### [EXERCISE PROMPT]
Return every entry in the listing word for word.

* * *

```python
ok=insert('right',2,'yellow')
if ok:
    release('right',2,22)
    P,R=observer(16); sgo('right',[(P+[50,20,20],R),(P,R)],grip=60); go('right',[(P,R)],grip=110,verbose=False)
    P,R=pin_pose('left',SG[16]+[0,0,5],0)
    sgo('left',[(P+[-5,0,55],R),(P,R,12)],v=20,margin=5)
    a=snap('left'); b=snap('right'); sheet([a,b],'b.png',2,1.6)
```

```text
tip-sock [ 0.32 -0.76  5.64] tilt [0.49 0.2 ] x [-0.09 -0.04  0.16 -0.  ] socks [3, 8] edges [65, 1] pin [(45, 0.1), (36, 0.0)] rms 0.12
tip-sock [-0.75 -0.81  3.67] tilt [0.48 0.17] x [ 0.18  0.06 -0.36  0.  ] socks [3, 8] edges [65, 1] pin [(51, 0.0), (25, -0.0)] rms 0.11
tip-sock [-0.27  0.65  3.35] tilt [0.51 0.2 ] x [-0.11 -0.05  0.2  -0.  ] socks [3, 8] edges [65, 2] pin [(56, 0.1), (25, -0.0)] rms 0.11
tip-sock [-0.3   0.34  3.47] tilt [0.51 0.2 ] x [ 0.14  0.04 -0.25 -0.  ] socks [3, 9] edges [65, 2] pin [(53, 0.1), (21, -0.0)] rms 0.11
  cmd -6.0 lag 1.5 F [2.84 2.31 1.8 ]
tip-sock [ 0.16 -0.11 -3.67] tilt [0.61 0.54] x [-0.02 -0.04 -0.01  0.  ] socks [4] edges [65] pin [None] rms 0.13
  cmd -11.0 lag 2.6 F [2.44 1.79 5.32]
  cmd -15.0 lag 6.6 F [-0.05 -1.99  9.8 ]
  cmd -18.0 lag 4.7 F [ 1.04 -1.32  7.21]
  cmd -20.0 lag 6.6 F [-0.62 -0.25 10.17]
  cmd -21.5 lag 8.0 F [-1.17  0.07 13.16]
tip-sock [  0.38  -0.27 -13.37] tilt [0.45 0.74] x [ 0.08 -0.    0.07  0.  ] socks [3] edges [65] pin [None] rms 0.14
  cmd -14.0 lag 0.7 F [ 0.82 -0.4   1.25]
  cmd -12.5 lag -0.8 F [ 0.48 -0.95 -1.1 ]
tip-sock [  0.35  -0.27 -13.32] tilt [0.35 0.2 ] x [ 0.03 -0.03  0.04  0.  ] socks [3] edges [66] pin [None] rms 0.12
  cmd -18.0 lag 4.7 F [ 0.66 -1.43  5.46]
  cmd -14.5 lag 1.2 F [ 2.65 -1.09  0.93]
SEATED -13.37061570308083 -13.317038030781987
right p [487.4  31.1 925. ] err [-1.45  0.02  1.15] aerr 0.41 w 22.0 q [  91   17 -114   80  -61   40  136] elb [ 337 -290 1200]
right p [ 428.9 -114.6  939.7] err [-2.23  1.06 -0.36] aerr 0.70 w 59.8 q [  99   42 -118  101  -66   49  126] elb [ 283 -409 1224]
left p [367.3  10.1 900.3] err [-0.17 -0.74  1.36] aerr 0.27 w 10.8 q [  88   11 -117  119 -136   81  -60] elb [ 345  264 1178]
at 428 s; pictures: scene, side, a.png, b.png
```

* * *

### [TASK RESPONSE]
```python
ok=insert('right',2,'yellow')
if ok:
    release('right',2,22)
    P,R=observer(16); sgo('right',[(P+[50,20,20],R),(P,R)],grip=60); go('right',[(P,R)],grip=110,verbose=False)
    P,R=pin_pose('left',SG[16]+[0,0,5],0)
    sgo('left',[(P+[-5,0,55],R),(P,R,12)],v=20,margin=5)
    a=snap('left'); b=snap('right'); sheet([a,b],'b.png',2,1.6)
```

```text
tip-sock [ 0.32 -0.76  5.64] tilt [0.49 0.2 ] x [-0.09 -0.04  0.16 -0.  ] socks [3, 8] edges [65, 1] pin [(45, 0.1), (36, 0.0)] rms 0.12
tip-sock [-0.75 -0.81  3.67] tilt [0.48 0.17] x [ 0.18  0.06 -0.36  0.  ] socks [3, 8] edges [65, 1] pin [(51, 0.0), (25, -0.0)] rms 0.11
tip-sock [-0.27  0.65  3.35] tilt [0.51 0.2 ] x [-0.11 -0.05  0.2  -0.  ] socks [3, 8] edges [65, 2] pin [(56, 0.1), (25, -0.0)] rms 0.11
tip-sock [-0.3   0.34  3.47] tilt [0.51 0.2 ] x [ 0.14  0.04 -0.25 -0.  ] socks [3, 9] edges [65, 2] pin [(53, 0.1), (21, -0.0)] rms 0.11
  cmd -6.0 lag 1.5 F [2.84 2.31 1.8 ]
tip-sock [ 0.16 -0.11 -3.67] tilt [0.61 0.54] x [-0.02 -0.04 -0.01  0.  ] socks [4] edges [65] pin [None] rms 0.13
  cmd -11.0 lag 2.6 F [2.44 1.79 5.32]
  cmd -15.0 lag 6.6 F [-0.05 -1.99  9.8 ]
  cmd -18.0 lag 4.7 F [ 1.04 -1.32  7.21]
  cmd -20.0 lag 6.6 F [-0.62 -0.25 10.17]
  cmd -21.5 lag 8.0 F [-1.17  0.07 13.16]
tip-sock [  0.38  -0.27 -13.37] tilt [0.45 0.74] x [ 0.08 -0.    0.07  0.  ] socks [3] edges [65] pin [None] rms 0.14
  cmd -14.0 lag 0.7 F [ 0.82 -0.4   1.25]
  cmd -12.5 lag -0.8 F [ 0.48 -0.95 -1.1 ]
tip-sock [  0.35  -0.27 -13.32] tilt [0.35 0.2 ] x [ 0.03 -0.03  0.04  0.  ] socks [3] edges [66] pin [None] rms 0.12
  cmd -18.0 lag 4.7 F [ 0.66 -1.43  5.46]
  cmd -14.5 lag 1.2 F [ 2.65 -1.09  0.93]
SEATED -13.37061570308083 -13.317038030781987
right p [487.4  31.1 925. ] err [-1.45  0.02  1.15] aerr 0.41 w 22.0 q [  91   17 -114   80  -61   40  136] elb [ 337 -290 1200]
right p [ 428.9 -114.6  939.7] err [-2.23  1.06 -0.36] aerr 0.70 w 59.8 q [  99   42 -118  101  -66   49  126] elb [ 283 -409 1224]
left p [367.3  10.1 900.3] err [-0.17 -0.74  1.36] aerr 0.27 w 10.8 q [  88   11 -117  119 -136   81  -60] elb [ 345  264 1178]
at 428 s; pictures: scene, side, a.png, b.png
```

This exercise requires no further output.